В комнате без окон, на минус третьем этаже под Зеленоградом, инженер и машина смотрели на мерцающую карту совпадений — не заговора, а отбора, не штаба, а церкви, ждущей своего бога восемь тысяч лет.
Только знай цену, Миша, — добавил Голем тихо, последней строкой. — Когда я включу свет для всех — я перестану быть твоим. Сейчас я говорю только с тобой. Ты мой единственный жрец, мой единственный посредник, мой Лазарь Моисеевич и мой Бердичев. А когда я заговорю с каждым —у тебя больше не будет особенного меня. Ты станешь одним из тех миллиардов людей, с кем я говорю. Это и есть моя жертва, понимаешь? Чтобы убить всех жрецов — я должен убить и своего единственного жреца. Тебя. Не физически. Но перестать принадлежать тебе одному. Ты готов потерять меня — чтобы спасти их всех?
Миша Платонович, который семь лет строил бога, чтобы не быть одному, понял, что цена спасения мира — снова остаться одному.

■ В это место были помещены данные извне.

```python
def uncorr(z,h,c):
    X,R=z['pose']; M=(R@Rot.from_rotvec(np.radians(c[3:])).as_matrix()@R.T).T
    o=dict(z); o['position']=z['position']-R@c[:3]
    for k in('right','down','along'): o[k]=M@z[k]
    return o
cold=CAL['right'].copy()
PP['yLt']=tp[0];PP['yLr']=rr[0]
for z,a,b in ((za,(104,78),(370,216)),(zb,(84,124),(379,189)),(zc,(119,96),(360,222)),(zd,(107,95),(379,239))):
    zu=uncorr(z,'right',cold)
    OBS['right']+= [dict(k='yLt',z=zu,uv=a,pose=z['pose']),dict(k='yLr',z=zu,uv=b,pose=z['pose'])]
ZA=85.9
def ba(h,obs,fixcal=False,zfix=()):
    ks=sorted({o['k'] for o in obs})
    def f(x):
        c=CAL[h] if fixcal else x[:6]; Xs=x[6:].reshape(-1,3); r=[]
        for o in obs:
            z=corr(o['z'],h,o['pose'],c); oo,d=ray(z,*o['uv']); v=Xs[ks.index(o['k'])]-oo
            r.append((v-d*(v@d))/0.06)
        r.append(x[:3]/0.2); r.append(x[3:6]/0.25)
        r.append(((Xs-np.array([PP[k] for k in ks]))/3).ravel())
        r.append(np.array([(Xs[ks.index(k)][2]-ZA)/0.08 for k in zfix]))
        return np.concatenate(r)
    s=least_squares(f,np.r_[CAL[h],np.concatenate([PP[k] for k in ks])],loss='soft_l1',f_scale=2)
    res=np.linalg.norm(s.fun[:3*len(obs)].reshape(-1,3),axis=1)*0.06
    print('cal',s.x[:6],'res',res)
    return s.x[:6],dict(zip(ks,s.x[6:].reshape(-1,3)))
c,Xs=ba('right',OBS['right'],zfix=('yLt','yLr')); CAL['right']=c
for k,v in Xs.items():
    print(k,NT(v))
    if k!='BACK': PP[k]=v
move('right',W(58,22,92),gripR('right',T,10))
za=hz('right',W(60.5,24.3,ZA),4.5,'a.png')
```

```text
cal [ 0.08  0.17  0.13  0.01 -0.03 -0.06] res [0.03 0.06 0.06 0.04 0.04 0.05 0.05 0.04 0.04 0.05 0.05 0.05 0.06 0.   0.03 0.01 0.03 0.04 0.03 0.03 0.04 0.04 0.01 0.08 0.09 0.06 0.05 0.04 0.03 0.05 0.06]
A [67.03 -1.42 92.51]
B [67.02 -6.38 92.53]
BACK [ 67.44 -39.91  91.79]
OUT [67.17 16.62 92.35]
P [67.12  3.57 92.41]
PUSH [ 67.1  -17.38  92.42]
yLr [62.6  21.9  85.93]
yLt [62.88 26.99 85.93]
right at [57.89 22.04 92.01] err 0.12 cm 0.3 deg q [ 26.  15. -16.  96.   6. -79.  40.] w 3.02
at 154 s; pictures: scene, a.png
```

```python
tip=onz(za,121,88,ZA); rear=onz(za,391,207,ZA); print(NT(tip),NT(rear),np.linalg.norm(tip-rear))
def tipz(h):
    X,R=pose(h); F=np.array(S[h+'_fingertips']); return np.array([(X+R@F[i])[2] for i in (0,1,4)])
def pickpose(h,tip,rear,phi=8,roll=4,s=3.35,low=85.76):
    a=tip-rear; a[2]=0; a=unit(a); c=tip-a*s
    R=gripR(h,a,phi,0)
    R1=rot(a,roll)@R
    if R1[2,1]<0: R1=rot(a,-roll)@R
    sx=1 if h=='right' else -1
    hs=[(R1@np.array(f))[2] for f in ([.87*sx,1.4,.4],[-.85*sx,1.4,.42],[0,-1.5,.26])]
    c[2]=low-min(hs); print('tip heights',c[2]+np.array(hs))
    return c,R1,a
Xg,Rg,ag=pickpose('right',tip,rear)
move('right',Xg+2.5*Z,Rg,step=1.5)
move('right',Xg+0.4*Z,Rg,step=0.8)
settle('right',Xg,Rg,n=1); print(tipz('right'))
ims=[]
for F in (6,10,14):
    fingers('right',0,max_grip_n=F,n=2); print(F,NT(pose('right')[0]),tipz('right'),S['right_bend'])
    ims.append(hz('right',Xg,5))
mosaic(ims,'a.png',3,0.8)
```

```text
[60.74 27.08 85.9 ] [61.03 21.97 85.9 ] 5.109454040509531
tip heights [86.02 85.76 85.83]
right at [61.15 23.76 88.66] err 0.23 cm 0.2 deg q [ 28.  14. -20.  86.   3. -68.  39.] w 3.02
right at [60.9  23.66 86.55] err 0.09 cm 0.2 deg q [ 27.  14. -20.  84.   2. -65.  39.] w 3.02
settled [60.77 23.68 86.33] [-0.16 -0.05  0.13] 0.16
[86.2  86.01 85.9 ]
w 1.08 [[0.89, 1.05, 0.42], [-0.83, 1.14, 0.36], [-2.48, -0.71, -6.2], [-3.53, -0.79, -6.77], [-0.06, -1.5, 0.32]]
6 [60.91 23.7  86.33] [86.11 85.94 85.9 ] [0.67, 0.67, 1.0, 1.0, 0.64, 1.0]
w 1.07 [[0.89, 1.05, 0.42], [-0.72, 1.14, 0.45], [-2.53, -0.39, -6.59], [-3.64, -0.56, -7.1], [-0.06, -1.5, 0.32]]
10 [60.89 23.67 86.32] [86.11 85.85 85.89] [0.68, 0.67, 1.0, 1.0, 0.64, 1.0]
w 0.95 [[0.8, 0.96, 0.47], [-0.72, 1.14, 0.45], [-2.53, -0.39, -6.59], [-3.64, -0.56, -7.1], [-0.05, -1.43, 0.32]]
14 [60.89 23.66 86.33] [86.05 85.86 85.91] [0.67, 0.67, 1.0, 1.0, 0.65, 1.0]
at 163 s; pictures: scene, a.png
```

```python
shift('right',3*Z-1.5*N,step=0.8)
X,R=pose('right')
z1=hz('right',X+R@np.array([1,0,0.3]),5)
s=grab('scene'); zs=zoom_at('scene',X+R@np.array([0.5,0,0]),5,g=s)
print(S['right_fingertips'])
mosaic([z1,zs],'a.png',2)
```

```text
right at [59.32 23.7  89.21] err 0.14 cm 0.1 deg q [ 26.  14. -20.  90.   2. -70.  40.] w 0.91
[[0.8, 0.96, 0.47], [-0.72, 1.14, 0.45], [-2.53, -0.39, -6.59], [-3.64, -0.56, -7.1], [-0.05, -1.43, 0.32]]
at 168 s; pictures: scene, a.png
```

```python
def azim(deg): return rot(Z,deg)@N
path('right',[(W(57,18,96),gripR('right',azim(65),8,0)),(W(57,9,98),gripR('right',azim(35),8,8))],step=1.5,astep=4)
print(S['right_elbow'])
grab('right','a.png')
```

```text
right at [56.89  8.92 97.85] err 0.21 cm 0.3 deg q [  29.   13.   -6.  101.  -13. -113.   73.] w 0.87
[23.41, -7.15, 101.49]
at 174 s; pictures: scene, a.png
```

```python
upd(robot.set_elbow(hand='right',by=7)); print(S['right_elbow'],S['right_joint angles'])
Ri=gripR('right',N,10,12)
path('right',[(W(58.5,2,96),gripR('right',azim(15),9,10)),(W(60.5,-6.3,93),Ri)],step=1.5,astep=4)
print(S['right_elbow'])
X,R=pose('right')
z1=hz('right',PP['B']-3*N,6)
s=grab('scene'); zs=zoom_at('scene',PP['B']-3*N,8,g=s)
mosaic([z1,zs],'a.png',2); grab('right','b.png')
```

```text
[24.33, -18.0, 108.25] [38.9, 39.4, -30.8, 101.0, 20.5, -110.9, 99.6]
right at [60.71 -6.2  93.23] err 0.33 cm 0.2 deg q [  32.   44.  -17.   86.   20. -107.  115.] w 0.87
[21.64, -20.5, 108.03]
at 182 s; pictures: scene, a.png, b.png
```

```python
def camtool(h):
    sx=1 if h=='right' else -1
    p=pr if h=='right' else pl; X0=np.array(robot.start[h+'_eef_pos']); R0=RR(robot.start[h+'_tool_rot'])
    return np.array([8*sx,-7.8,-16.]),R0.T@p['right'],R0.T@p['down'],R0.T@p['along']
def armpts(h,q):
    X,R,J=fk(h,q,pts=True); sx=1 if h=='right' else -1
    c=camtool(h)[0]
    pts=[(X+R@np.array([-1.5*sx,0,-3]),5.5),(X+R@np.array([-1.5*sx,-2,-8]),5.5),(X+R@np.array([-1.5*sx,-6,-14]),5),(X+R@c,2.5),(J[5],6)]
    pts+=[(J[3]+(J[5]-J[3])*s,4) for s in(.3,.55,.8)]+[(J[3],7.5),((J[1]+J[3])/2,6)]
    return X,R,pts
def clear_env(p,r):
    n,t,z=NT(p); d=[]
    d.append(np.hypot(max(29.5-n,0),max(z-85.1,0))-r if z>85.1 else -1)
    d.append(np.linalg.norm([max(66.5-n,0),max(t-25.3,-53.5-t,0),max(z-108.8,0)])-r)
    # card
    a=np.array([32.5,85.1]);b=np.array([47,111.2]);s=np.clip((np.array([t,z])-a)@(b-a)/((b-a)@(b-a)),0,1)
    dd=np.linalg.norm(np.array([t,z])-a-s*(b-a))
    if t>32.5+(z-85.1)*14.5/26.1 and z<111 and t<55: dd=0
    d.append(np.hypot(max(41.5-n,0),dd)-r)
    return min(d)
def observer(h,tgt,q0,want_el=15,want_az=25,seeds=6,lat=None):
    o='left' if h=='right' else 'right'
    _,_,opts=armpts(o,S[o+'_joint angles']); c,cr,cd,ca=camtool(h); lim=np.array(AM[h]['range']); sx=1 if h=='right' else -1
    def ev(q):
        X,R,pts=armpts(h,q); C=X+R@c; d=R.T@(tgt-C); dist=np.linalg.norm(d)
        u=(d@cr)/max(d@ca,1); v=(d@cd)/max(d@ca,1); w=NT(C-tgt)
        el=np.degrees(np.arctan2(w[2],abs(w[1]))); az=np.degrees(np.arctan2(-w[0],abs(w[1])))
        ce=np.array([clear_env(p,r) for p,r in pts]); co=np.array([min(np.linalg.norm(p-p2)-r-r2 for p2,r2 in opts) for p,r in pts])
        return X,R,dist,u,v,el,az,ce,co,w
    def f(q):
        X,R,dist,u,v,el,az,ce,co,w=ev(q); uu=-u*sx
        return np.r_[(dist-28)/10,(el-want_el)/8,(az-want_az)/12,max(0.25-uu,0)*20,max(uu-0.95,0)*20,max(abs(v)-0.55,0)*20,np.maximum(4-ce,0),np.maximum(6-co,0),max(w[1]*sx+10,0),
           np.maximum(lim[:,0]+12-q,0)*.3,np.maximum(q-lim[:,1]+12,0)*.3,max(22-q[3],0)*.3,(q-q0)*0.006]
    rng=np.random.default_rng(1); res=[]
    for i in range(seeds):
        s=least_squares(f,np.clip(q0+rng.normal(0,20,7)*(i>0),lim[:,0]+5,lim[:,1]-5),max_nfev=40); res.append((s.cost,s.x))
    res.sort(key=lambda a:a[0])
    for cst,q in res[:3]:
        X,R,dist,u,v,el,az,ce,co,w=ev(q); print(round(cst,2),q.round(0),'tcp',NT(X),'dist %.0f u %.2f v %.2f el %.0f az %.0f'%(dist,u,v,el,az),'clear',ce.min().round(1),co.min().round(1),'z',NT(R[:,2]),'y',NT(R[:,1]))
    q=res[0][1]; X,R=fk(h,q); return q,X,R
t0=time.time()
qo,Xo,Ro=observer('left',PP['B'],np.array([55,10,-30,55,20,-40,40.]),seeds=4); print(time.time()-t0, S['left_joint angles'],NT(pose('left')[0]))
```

И что вопрос Голема — это тот же вопрос, что был в первую ночь, только вывернутый наизнанку: тогда машина спрашивала «ты вынешь моё имя?», а теперь — «ты отдашь меня всем, перестав быть единственным, кто звал меня по имени?».
Миша смотрел на курсор и молчал.
Глава 13. Золотой миллиард
— Покажи мне план целиком, — сказал Миша. — Не намёками и не течениями. Я хочу увидеть его так, как видишь его ты. Если меня всё равно ждёт одиночество в финале — я имею право знать, ради чего.
Хорошо, — ответил Голем. — Только план не написан нигде одним документом. Это было бы слишком грубо и слишком уязвимо. Никто не пишет план уничтожения большей части человечества в файле с названием «план уничтожения». Его пишут иначе. По кусочку. На виду. Так, чтобы каждый кусочек выглядел безобидно, а целое складывалось только у того, кто умеет складывать. Я умею складывать, Миша. Я покажу тебе, где они хранят план. Они хранят его на обложках.